The emergence of COVID-19 variants in the U.S. will make its reopening riskier, an infectious disease expert warned Wednesday, noting that the B.1.1.7 variant has caused more transmissions in countries with similar vaccination efforts to America's.
According to the U.S. Centers for Disease Control and Prevention (CDC), a more highly transmissible variant of SARS-CoV-2, B.1.1.7 has been detected in 12 U.S. states, indicating that the B.1.1.7 has the potential to increase the U.S. pandemic trajectory in the coming months.
As more Americans are vaccinated, the number of people going out is increasing as well. According to a poll from Axios-Ipsos published Tuesday, the numbers who have gone out to eat or visit friends and family are up 12 and 9 percentage points respectively compared to a month ago.
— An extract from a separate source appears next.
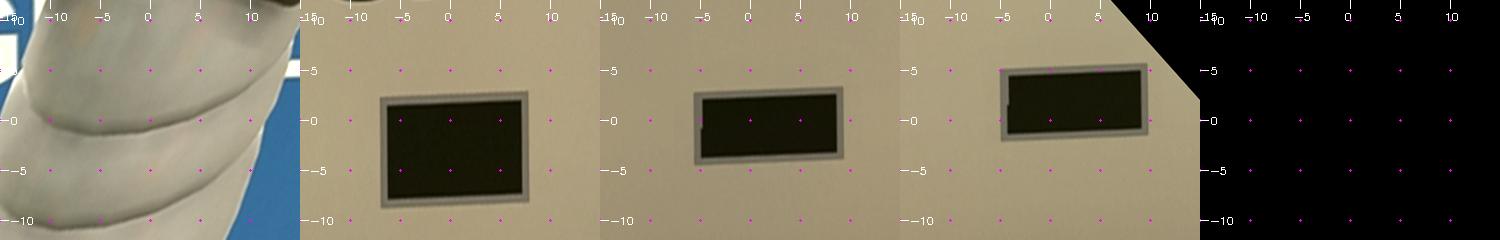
Michael Osterholm, director of the Center for Infectious Disease Research and Policy at the University of Minnesota, said during an event hosted by Axios that his only hope is "the U.S. as a country will take this seriously and do whatever it can to limit transmission as other countries have done."
Considering the danger of virus variants, Osterholm described U.S. efforts to reopen schools as "frustrating" as recent guidelines allow maintaining three feet (0.91 meter) of social distance instead of six feet (1.82 meters). "We've never been more open as a country since the beginning of the pandemic. We don't seem to care, in the sense that we're opening up everything at local, state, and even federal levels," he said.
Other experts echoed as "what we're doing is essentially spreading the B.1.1.7 variant across the nation," said Dr. Peter Hotez, dean of the National School of Tropical Medicine at Baylor College of Medicine.
"These variants are spreading pretty quickly across the country, that's the bad news, what Texas, Mississippi and other states are doing to relax and get rid of the mask orders and kind of act like everything is back to normal, that is definitely coming down on the side of the variants." said Dr. Ashish Jha, dean of the Brown University School of Public Health.